You remember your mother saying something to you about standing up straight, and, “Why’d you wear that hideous thing?”, and then a soft hug an hour later coupled with a, “Your father has so much pressure from work, sweetie, so much pressure …”
And you still can’t remember the last thing you said to them that day before you left. You just remember your eleven-year-old baby sister watching you from the front window, a stony, distant look in her eyes.
This was just a month ago. I’m so fucking high.
“Shut up, everyone, please,” you try again. “I need to think.”
I’m not going to lie to you. I’m so high right now that a part of me literally wants to laugh at the news. I mean, really, I love my parents, but this is just the worst timing.
It’s also still very possible to me that I hallucinated the whole phone call.
Except you didn’t. They’re dead. They’re dead and you’re as high as a sea gull with its long twisty neck and searching, clueless eyes.
Now everyone in the room looks your way. Your best friend. The pretzel ménage. Even the sweaty guy stooped over the coffee table stops mid-snort to stare at you.
And now that you’ve got their attention, you don’t know what to do with it.

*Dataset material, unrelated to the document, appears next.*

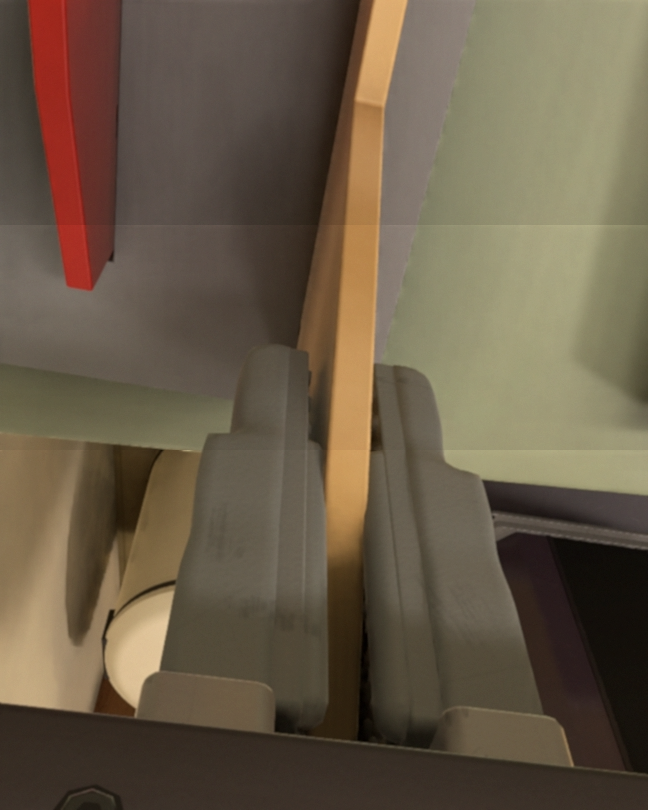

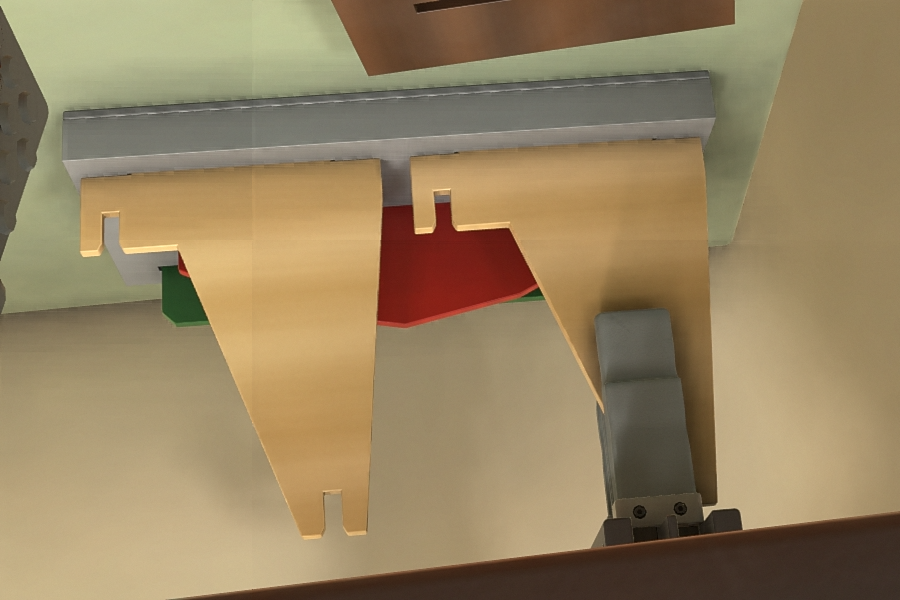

“Hello?” comes the voice from the phone in my hand. Yes, I’m still holding a martini in the other. “Mathew? The reception here is just the worst. Hello …? Did you hear what I said? Jesus, please don’t tell me you’re high. What are you on? So predictable. Please, Mathew, I need you straight right now.”
Those are two things I’ll never be. Straight. Or predictable.
Really, isn’t it bad enough that the news came from my self-important, spitting-image-of-dad older brother who always knows better? He owns and runs clothing businesses in Taiwan, Japan, India, and some parts of Europe. Ooh, so fancy. Whatever I make a year bartending, he makes every month. Despite our hardly having a damned thing to do with each other, he seems to always find a way to remind me of that fact twelve times a year.
Don’t get me wrong. He’s not all bad. He loves me as much as a filthy rich older brother ought to, really. His wide-open wallet and yearly five-hundred-dollar Gucci gift card on my birthday says so.
No, I don’t wear Gucci, so the stack of gift cards is building up on my nightstand and I kinda don’t have the heart to tell him.
Like, this isn’t a joke. There’s over thirty-five hundred dollars of Gucci plastic just sitting there next to a bottle of lube and my Hello Kitty alarm clock. You like Gucci? Knock yourself out.